Jesus doesn’t make it easy to follow him. One over enthusiastic scribe offers to go anywhere, any time, but instead of saying ‘Great!’ Jesus says that it’s not that simple, that there is a restlessness about his journey that will stretch the most committed follower. And then when someone else wants to wait before actually setting out, he is told to get on with it and leave everything else behind.
It’s not entirely clear what the second of these would-be disciples is saying. Has his father just died? Or is it that he has ageing parents and wants to look after them before committing himself to Jesus? Is Jesus really saying that following him means turning our backs on the responsibilities, even the vocations, that we already have – as those who are in relationships or in jobs that matter to us? Have we really to ‘leave everything behind’ for the sake of our calling to be disciples?
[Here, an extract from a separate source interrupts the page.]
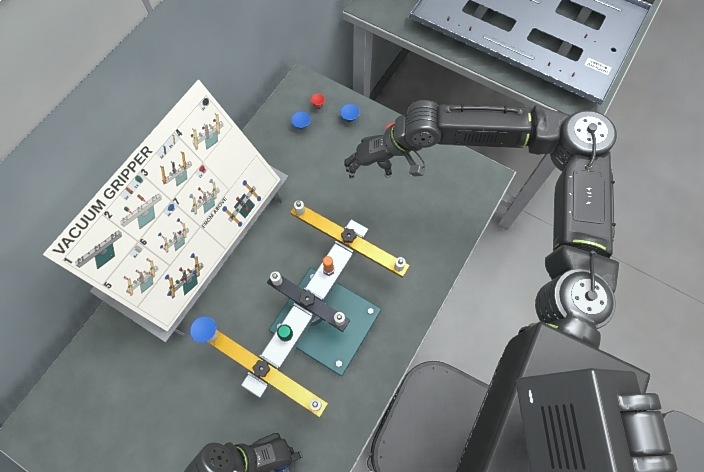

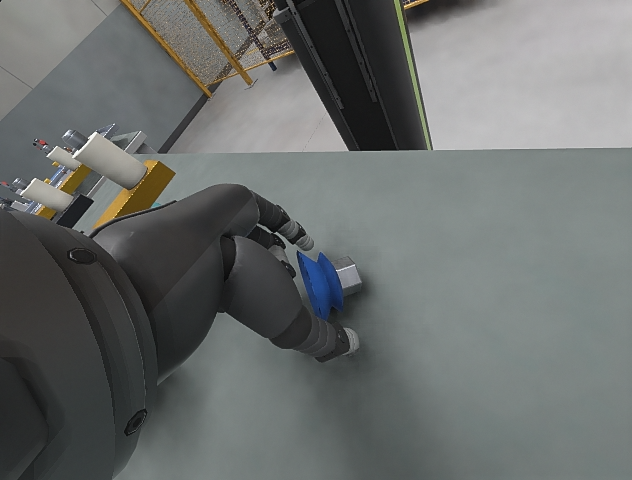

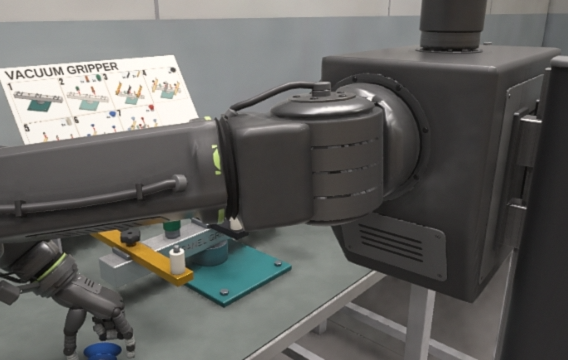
Many wrestle hard with competing calls on their time and energy. And many of these competing voices can readily be thought of as vocations. Being in a covenant relationship (like marriage), having a job, volunteering in the community, being an artist – are all things that might be understood as vocations. One person might have several such vocations. The model of the celibate priest is one simple model of vocation, but for most people, vocations are multiple.
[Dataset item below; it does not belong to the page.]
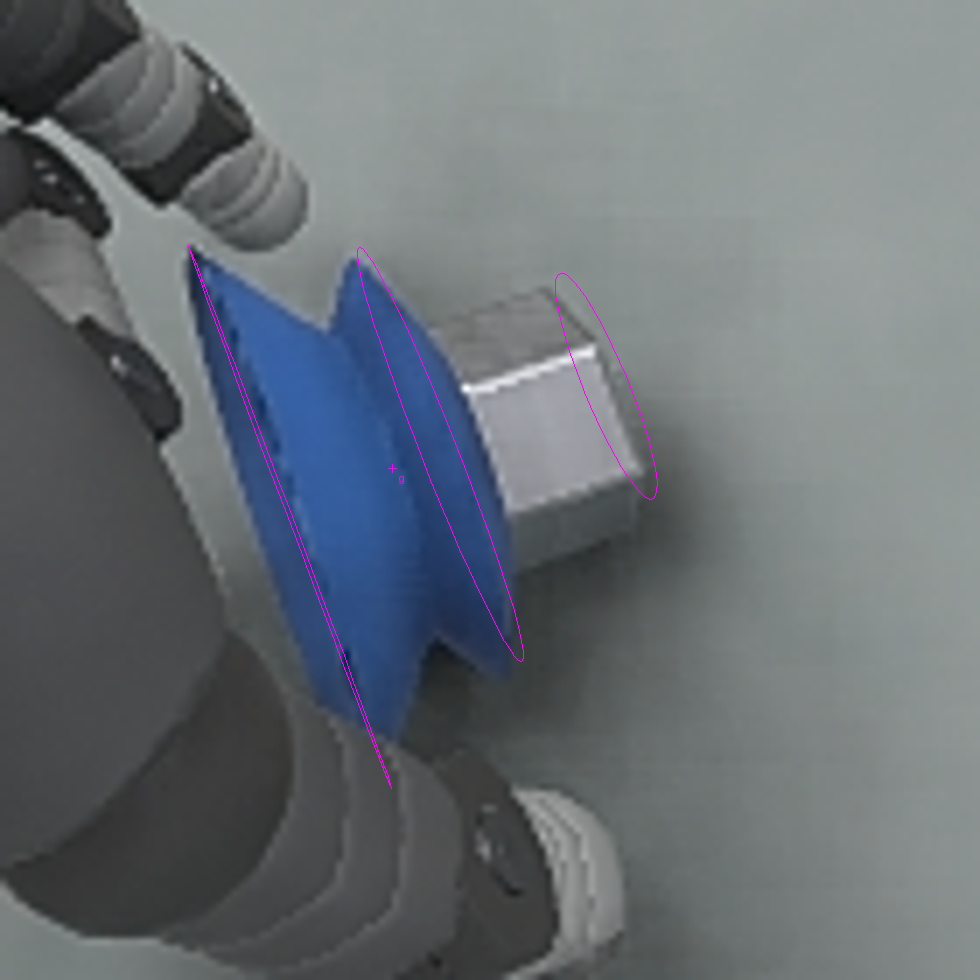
In this same Gospel, Joseph of Arimathaea is celebrated as one who ‘buries the dead’, so perhaps this hard saying in chapter 8 is not urging us to set aside all other vocations in favour of following Jesus, but inviting us to see them all as part of that following. We will have decisions to make about how we follow the restless Jesus. But the decision to live all our roles in the light of his calling to us can’t and needn’t be put off.